Doing business is a risk. If anything unfortunate happens to an asset, whether a piece of equipment or an entire manufacturing facility, this will result in massive expenses and negatively affect production. Because of such risks, companies often take out insurance plans to protect themselves.
However, some companies may have particular insurance needs for their day-to-day operations. Hence, commercial insurance companies soon began struggling to create insurance plans that would suit each need of the company. This led businesses to set up insurance companies as subsidiaries. Thus, in 1953, the first captive insurance company was born.
Captive insurance companies took their name from the captive mines of the Youngstown Sheet & Tube Company, the first business to set up an active captive insurance company. Over time, establishing a captive insurance company became more popular among businesses who saw the double-benefit of obtaining insurance while getting to retain the money that would otherwise be spent on premiums. The financial benefits it brought eventually led the government to recognize the importance of the captive insurance industry.
In 1986, the United States Congress enacted section 831(b) of the Internal Revenue Code. This provision allowed premiums that did not exceed USD 1.2 million, paid to a captive insurance company, to qualify as a deductible for the mother company. Any underwriting profit that the captive would make (premiums received minus any claims paid and expenses incurred) would also be taxed at 0%.
The logic behind this provision was that it would be of great assistance to small- and medium-sized businesses, which could be burdened by the premiums offered by commercial insurance companies. It would also be argued to be able to generate many new jobs and improve the economy.

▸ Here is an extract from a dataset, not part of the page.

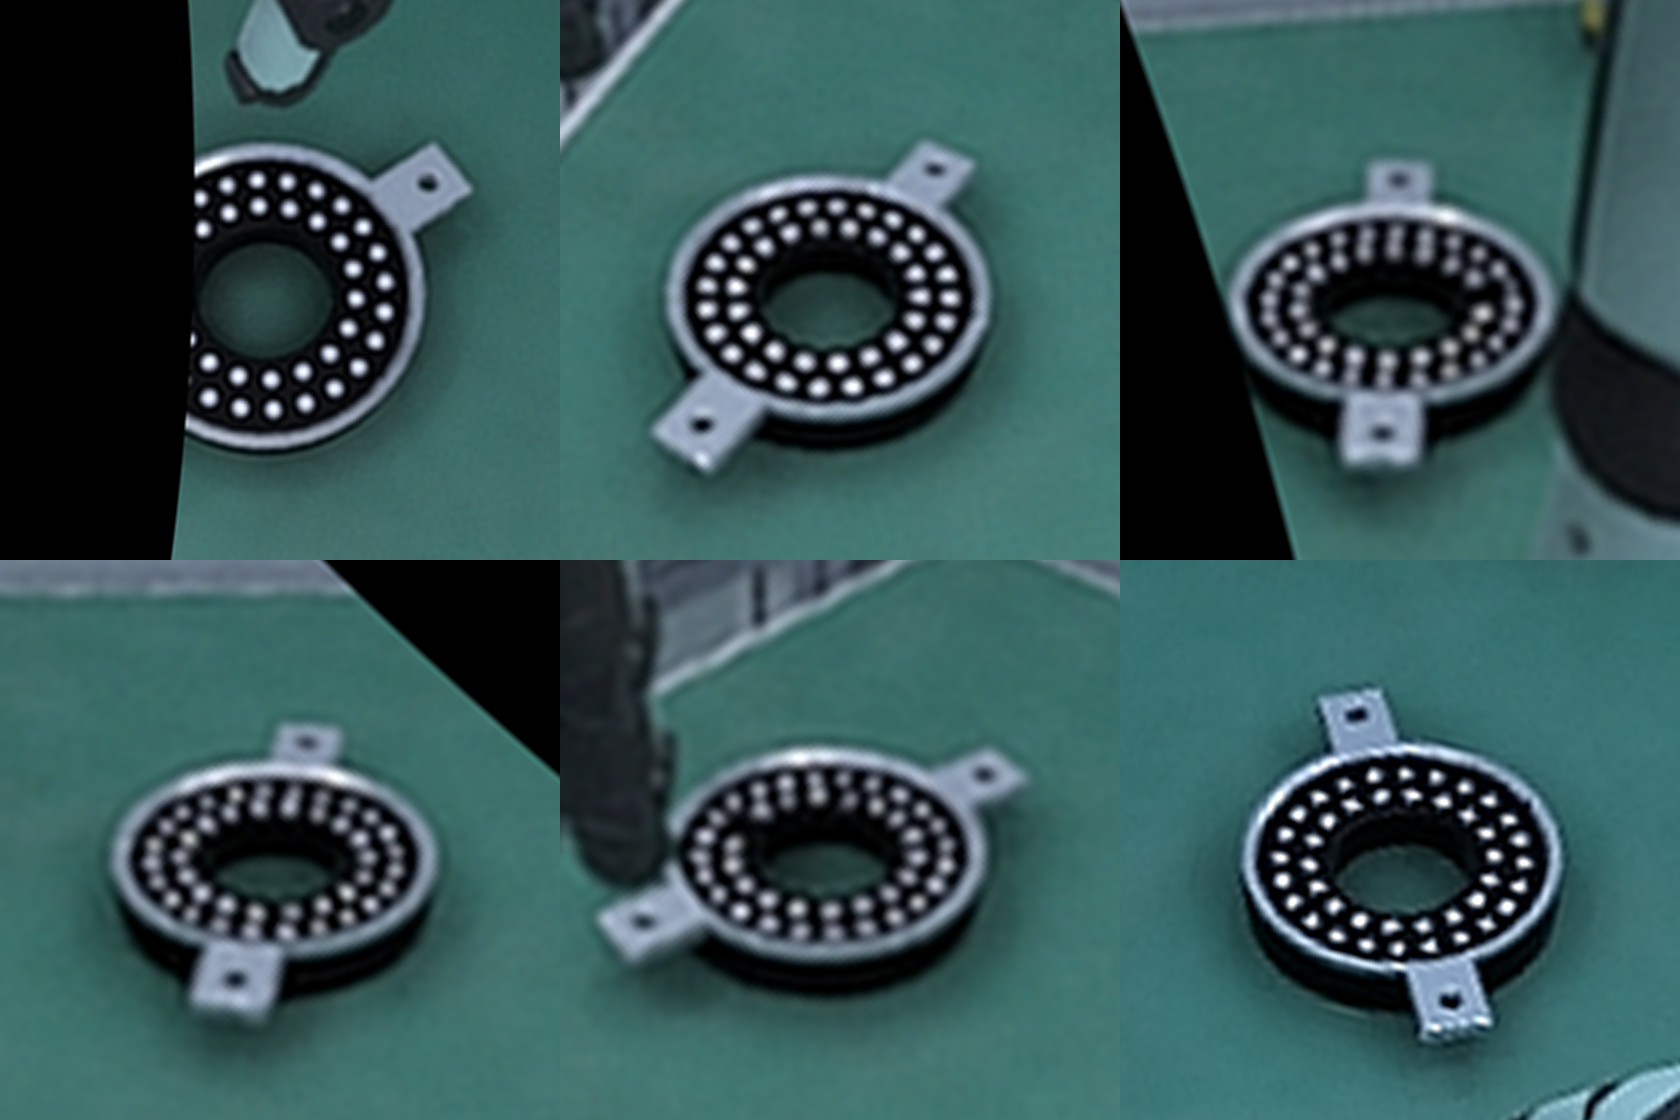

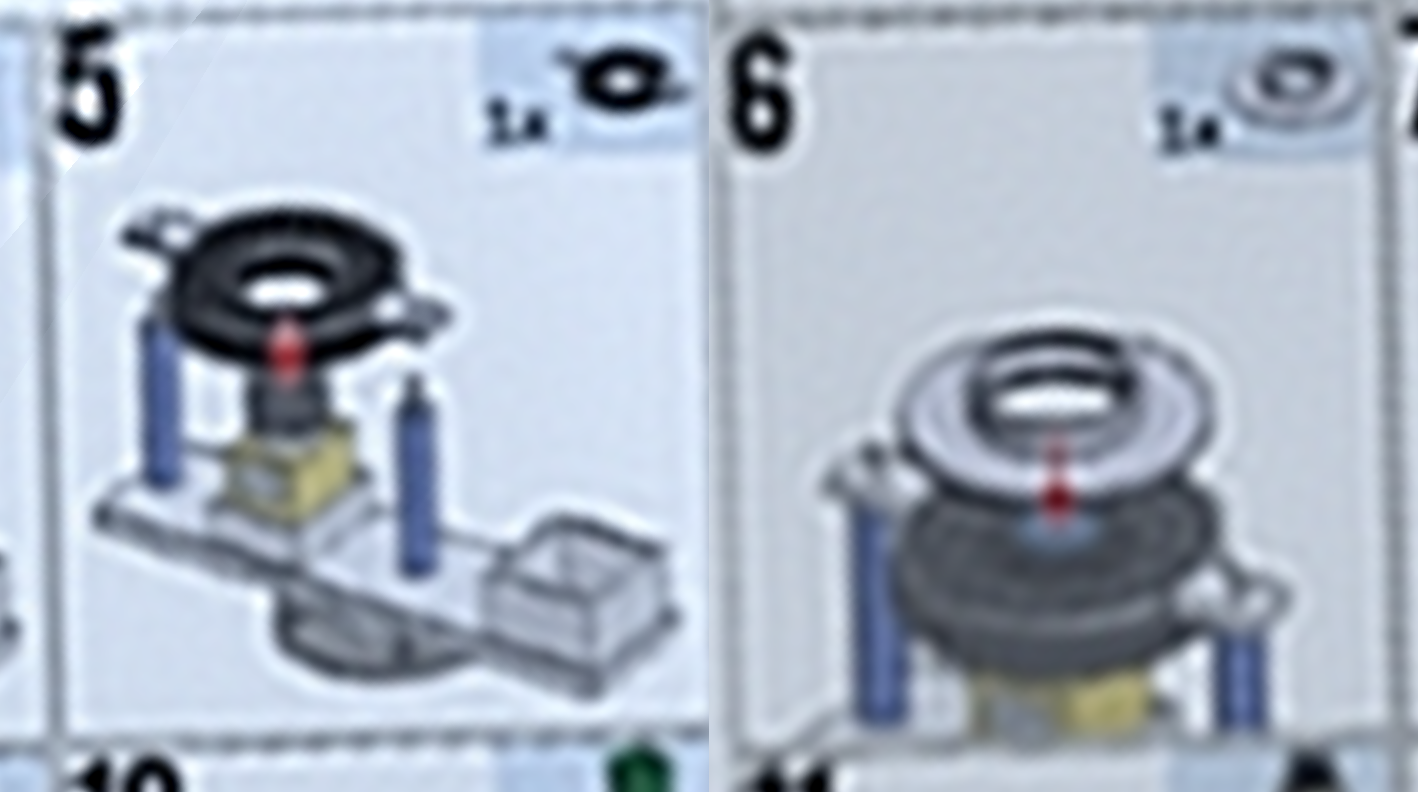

With all the benefits that a captive insurance company brings, it is no surprise that they began to be used as illegal tax shelters. In 2015, the Internal Revenue Service (IRS) added the 831(b) to its “Dirty Dozen” list of tax scams. The IRS found that many listed captives were found to not be in compliance with federal guidelines that define an insurance company for tax purposes.
One of the qualifications not met by most captives is the risk distribution present in its pools. Captives are required to have sufficient diversification and distribution of risk among pool participants to qualify as an insurance company for the favorable tax treatments under 831(b). What many captives did, however, was to have their risk pool insure only the riskiest cases where the likelihood of claims was very low. This was what eventually led to the reform of the way captive insurance companies are regulated.
In 2017, Congress enacted the Protecting Americans from Tax Hikes (PATH) Act that strengthened regulations and oversight of captive insurance companies. Though the premium threshold for a captive to avail of the tax benefits was increased to USD 2.2 million, the PATH Act also put on paper specific language that prevented 831(b) from being used as an illegal tax haven. In particular, captives are obligated to comply with all state and federal regulations relating to risk distribution and shifting, insurance pricing, and claims adjudication.
Today, with increased audits and scrutiny surrounding captive insurance companies, it is all the more important to comply strictly with IRS regulations in order to avoid being handed significant tax penalties. Hence, if you are thinking about setting up a captive for your business, it is best to consult an expert to make sure you are in compliance with regulations that will allow you to receive the benefits of 831(b).